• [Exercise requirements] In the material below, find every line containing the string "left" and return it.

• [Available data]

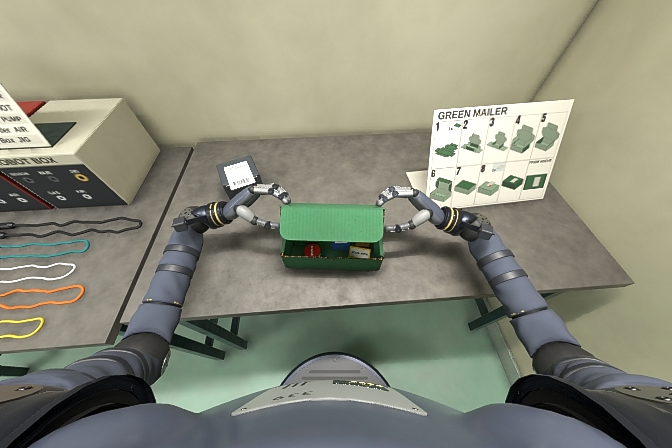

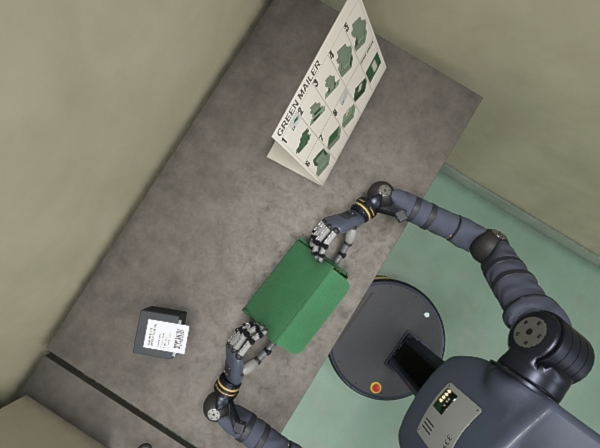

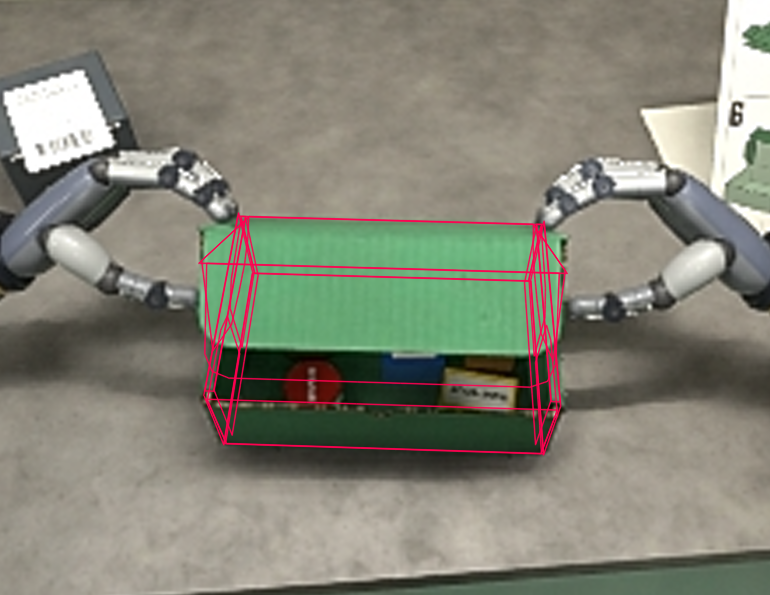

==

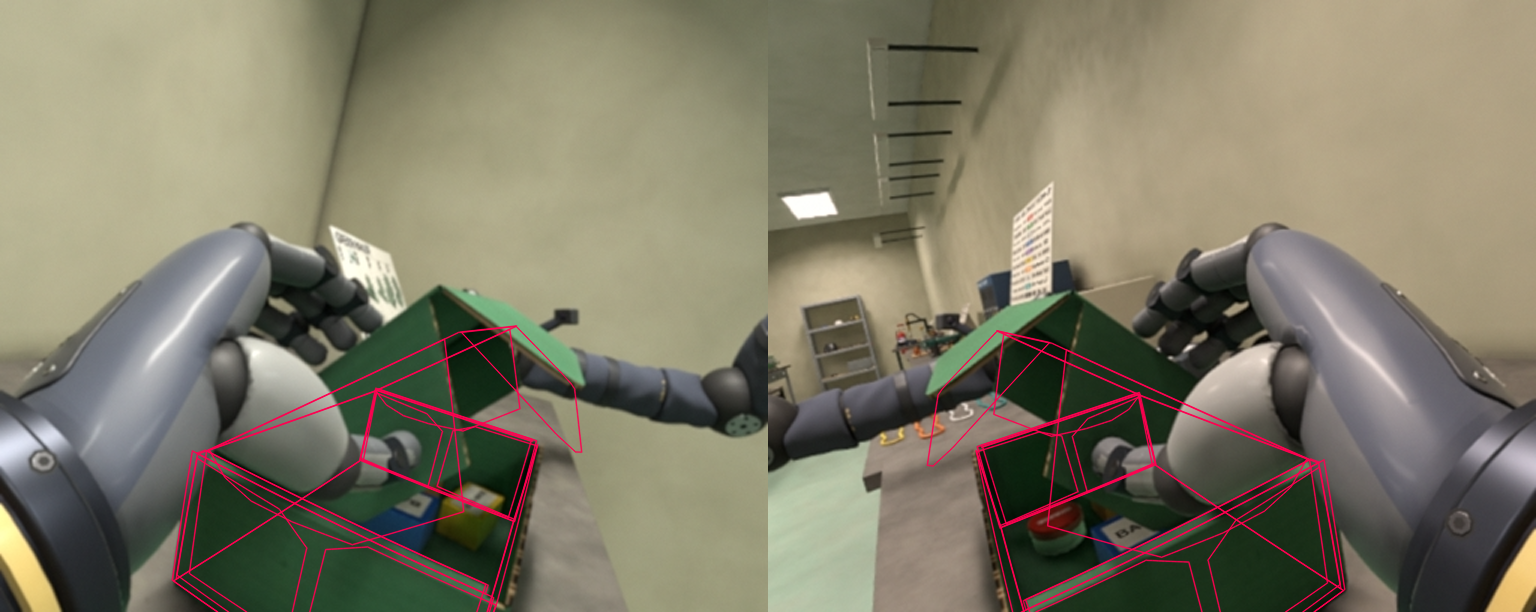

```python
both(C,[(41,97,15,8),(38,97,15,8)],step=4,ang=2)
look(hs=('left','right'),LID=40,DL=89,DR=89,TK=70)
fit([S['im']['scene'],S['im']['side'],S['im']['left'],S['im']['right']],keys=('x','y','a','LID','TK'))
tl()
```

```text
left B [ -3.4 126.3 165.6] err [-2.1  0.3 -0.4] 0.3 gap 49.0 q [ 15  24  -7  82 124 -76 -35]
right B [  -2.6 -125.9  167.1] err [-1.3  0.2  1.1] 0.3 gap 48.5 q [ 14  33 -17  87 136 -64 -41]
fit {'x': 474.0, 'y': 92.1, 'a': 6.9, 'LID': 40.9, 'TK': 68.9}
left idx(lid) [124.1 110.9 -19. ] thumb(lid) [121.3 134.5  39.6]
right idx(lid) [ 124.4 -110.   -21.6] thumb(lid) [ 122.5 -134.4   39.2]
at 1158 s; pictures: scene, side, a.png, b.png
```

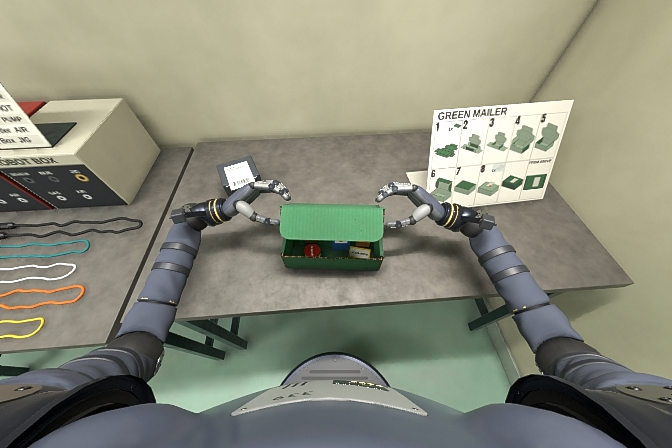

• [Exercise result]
look(hs=('left','right'),LID=40,DL=89,DR=89,TK=70)
fit([S['im']['scene'],S['im']['side'],S['im']['left'],S['im']['right']],keys=('x','y','a','LID','TK'))
left B [ -3.4 126.3 165.6] err [-2.1  0.3 -0.4] 0.3 gap 49.0 q [ 15  24  -7  82 124 -76 -35]
left idx(lid) [124.1 110.9 -19. ] thumb(lid) [121.3 134.5  39.6]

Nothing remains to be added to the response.